Back in the day, we used to be an all-male practice, and consequently I was as au fait with the complexities of the menstrual cycle as any GP in the country. I’m not saying I enjoyed dealing with these endless problems (who does?) but I could handle it fairly well and even managed to look as if I cared, quite a lot of the time.
Now the demographics of general practice have changed for the better. Pretty much every practice, including ours, has a couple of Nice Lady Doctors to deal with all this tedium.
My total freedom from exposure to the menstrual diary comes at a price, however. The reception staff have identified another type of patient who they think might best be dealt with by me. Every time some swivel-eyed, sweating sociopath with benzo-hunger in his eyes rocks up to the front desk at 5.50pm, they say: ‘Aha! Another one for Dr Peverley.’
The reason for this (apart from me being six foot three) is that I tend to judge people, and act on those judgments.

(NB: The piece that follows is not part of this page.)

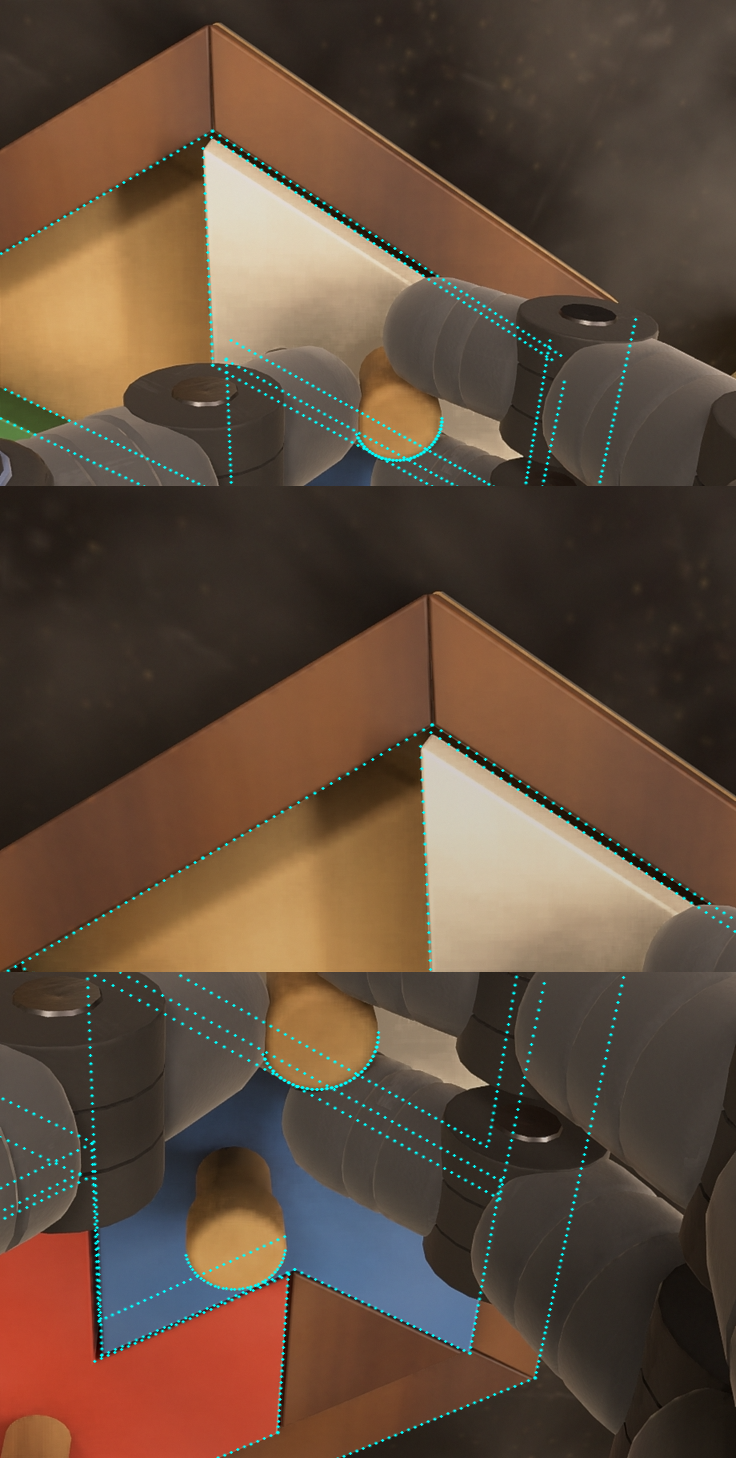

We’re not supposed to do this; non-judgmentalism is a touchstone of our times. But if someone’s behaviour is in my opinion self-destructive, anti-social or detrimental to other individuals or society in general, I will generally tell them. Of course, these days, you can’t write ‘worthless parasite’ in the medical records, so my notes are littered with phrases such as ‘this patient is disabled by inherent moral perplexity’. Well, I know what it means.
One such prize specimen joined our practice and handed in his repeat prescription to be filled. When he came in, it was immediately obvious that his walking stick was more of a badge of entitlement than a mobility aid.

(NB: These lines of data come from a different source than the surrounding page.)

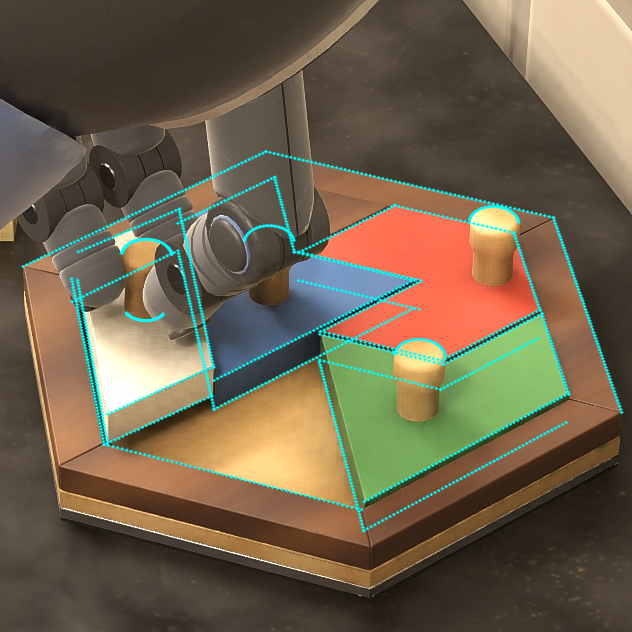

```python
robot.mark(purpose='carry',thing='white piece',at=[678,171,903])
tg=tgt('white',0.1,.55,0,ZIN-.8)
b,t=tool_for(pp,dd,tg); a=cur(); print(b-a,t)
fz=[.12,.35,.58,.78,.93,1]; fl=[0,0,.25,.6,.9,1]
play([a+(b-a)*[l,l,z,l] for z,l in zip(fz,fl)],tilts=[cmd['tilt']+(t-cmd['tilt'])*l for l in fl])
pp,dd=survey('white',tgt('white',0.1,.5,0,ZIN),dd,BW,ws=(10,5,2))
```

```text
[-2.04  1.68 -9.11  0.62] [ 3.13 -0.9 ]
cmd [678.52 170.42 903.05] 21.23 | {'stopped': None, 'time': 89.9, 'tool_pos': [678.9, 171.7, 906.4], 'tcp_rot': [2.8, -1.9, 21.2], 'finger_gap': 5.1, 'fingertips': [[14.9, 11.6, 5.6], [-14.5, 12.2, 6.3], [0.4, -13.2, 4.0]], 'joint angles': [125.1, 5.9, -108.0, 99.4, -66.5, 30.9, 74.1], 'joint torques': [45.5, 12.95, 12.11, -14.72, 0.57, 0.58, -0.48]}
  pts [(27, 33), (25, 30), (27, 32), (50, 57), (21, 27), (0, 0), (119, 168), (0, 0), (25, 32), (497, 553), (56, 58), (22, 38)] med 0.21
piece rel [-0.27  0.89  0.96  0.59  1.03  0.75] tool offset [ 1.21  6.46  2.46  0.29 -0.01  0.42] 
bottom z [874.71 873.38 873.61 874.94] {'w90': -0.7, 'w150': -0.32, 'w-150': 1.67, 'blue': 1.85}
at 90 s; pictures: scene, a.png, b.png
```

‘My old doctor wasn’t giving me what I needed,’ he explained. That may or may not have been true, but after looking at his prescription, it was certainly the case that his old doctor had been giving him what he didn’t need. ‘Shampoo?’ I asked sweetly. ‘I’ve got a scalp condition.’ I had a quick look. ‘No you haven’t,’ I pointed out, and the black line went through that one.

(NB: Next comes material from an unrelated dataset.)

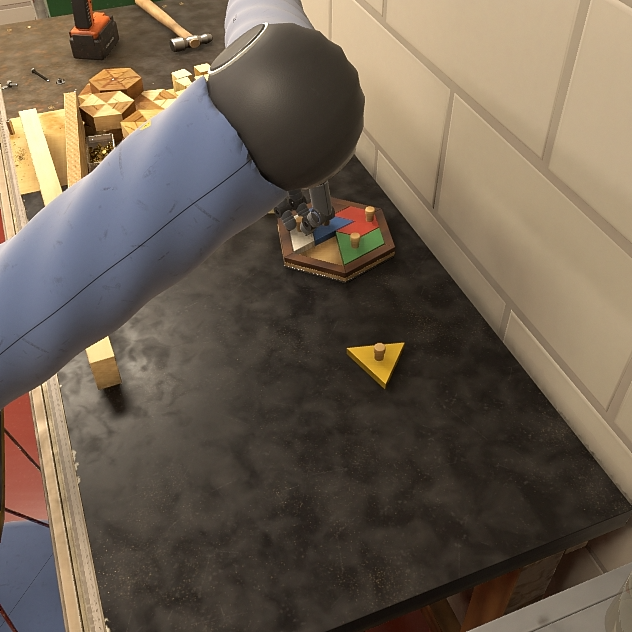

‘I don’t want to know why you were getting toothpaste on prescription, but you’re not getting it from us.’ Another black line.
‘Have you got gluten intolerance?’ ‘What’s gluten intolerance?’ ‘Never mind that just now. But you’ll not be needing all this bread, pasta and biscuits from now on.’
Then we (well, I say ‘we’…) decided that the morphine, tramadol and diazepam weren’t really appropriate for a 23-year-old with a bad back (investigations all normal) so they went too. So did the protein drinks, because by now I was on a roll.
‘I need a sick note for the disability,’ was his next try. ‘What diagnosis shall I put on it?’ ‘Oh anything, I don’t mind.’ ‘I think I’ll wait for your records before I issue anything of that nature.’ I handed him his new repeat prescription, now comfortably fitting on one side of paper, and he looked at it with disbelief: ‘Where’s all me gear? I’m gonna f*ckin’ complain about you!’
He got up to storm out. ‘You’ve forgotten your stick,’ I told him.